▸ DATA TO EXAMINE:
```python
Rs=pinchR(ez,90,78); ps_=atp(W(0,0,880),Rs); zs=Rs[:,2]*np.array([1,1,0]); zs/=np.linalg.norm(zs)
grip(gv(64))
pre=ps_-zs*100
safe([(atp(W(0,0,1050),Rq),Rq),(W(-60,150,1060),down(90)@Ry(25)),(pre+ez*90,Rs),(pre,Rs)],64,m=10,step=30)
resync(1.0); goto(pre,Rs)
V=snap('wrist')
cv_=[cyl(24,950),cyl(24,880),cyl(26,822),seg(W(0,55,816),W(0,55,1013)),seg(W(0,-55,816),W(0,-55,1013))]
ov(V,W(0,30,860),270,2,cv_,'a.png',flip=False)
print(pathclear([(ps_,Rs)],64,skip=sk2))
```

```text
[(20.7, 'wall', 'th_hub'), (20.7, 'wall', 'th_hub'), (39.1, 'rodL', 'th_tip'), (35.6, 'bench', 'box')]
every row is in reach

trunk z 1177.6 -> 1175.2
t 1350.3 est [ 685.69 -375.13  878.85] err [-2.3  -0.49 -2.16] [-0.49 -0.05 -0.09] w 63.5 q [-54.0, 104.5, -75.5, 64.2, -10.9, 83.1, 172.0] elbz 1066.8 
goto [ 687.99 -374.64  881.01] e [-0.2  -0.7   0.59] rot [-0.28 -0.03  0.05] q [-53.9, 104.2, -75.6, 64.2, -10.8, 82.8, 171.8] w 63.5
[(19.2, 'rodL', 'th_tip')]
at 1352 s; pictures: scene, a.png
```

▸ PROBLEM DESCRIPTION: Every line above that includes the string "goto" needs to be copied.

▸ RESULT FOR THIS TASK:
resync(1.0); goto(pre,Rs)
goto [ 687.99 -374.64  881.01] e [-0.2  -0.7   0.59] rot [-0.28 -0.03  0.05] q [-53.9, 104.2, -75.6, 64.2, -10.8, 82.8, 171.8] w 63.5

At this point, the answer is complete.